Sensing plate 140 may further be configured to electrically couple to a sensor 130, such as a third sensor 133 shown in FIGS. 1 and 2. In accordance with this objective, sensing plate 140 comprises a material having a sufficient conductivity for the sensor to register a reading through sensing plate 140, including but not limited, to stainless steel, aluminum, zinc, and brass. Furthermore, the sensing plate 140 may comprise more than one material, so that only a portion of the sensing plate 140 is used for registering a physical property/value. Alternatively, the sensing plate 140 may include geometric features that increase the surface area used to register a reading by the third sensor 133.

In another aspect of the present disclosure, pump detection system 100 may include a control module device 200, as shown in FIGS. 1, 4, and 5. As will be further detailed below, control module device 200 may be electrically coupled to one or more system components to achieve one or more of the operations contemplated in the present disclosure, including but not limited to: evacuating accumulated water; detecting contaminants, such as hydrocarbons; retaining contaminants by elevating and maintaining the accumulated water level above the pump inlet level 171, while simultaneously evacuating additionally accumulated water via discharge tube 104; turning on, off, or otherwise modulating the speed of the pump 101; enacting audible/visual alerts; and/or communicating with wireless network and remote control systems.
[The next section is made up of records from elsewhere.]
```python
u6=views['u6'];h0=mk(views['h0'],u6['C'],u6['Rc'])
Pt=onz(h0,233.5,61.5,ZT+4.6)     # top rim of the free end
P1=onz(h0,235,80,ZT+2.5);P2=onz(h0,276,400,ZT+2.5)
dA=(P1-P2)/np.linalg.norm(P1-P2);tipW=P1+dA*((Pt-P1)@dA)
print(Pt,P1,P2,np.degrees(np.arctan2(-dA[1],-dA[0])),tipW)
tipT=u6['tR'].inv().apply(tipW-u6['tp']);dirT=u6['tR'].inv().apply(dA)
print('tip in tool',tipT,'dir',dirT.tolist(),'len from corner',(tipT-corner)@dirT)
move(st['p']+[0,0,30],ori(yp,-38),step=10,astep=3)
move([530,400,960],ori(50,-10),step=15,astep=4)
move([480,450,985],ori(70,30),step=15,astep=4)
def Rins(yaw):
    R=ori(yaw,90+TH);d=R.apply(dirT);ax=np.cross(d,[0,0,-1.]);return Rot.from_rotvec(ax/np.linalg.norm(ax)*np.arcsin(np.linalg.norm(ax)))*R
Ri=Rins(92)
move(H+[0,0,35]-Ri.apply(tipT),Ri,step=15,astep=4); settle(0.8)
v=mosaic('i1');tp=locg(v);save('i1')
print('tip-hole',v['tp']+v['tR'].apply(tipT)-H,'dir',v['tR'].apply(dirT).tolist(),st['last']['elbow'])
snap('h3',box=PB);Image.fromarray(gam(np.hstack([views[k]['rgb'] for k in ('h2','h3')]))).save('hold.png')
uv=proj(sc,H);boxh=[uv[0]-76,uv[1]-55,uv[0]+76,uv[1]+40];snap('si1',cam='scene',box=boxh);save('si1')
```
In the embodiment shown in FIG. 4, the control module device 200 comprises a 12V DC PLC 210 with sensing inputs and actuating outputs. The inputs may include the start float 121, high-level float 122, first, second, and third sensors 131, 132, 133, respectively, and one or more optical sensors 150. For a single float 120 embodiment, the float functions as a start float 121. In an optional float 120 embodiment, high level float 122 may be added for sensing an imminent overflow condition. The outputs include pump on/off relay, one or more audible alerts, and/or one or more visual indicators, for notifying the presence of hydrocarbons, a high-water level, and/or that the pump 101 is running as expected. As illustrated in FIG. 1, control module device 200 may be electrically coupled to the stilling tube 110, one or more sensors 130, one or more optical sensors 150, pump 101, and mechanical floats 120 (including start float 121 and high-level float 122). In operation, the start float 121 sensing an imminent overflow condition is configured for controlling the starting of the process to discharge water from the moat under control of the pump detection system 100, and the high level float 122 can be used for other control functions or as a confirmation signal for the starting the process the process to discharge water, if required.

Conductivity Sensor Assembly

As illustrated in FIGS. 1-5, stilling tube 110 may contain, within an interior space, one or more sensors 130. Sensors 130 may include first sensor 131, second sensor 132, and third sensor 133, disposed within stilling tube 110 according to the arrangement depicted in FIG. 1. As previously mentioned sensors 130 are disposed within stilling tube 110 in manner that allows for reliable, accurate, and precise registering of readings of one or more physical properties of media contained therein. Sensors 130 may be of any type capable of sensing a physical property of a medium. Sensors 130 may include, but are not limited to, capacitance-based sensors, conductivity probes, dielectric sensors, and/or combinations thereof. For example, said sensors 130 may be configured to detect the presence or absence of water and contaminants, like hydrocarbons (oil). First sensor 131 may be disposed at a first probe level 172, and may be configured and/or calibrated to sense a condition that prevents contaminants from entering pump inlet 103 by maintaining the accumulated water level above pump inlet level 171. Second sensor 132 may be disposed at a second probe level 173, and may be configured and/or calibrated to sense a condition that turns the pump 101 on, in the condition that a contaminant has previously been identified, so that, under normal operating conditions the contaminant level at its lowest level matches that of second probe level 173. Third sensor 133 may be disposed at a third probe level 173. Third sensor 133 may be configured to detect the presence of a hydrocarbon or other contaminant. As previously mentioned, third sensor 133 may be electrically coupled to sensing plate 140 to facilitate detection, among other purposes.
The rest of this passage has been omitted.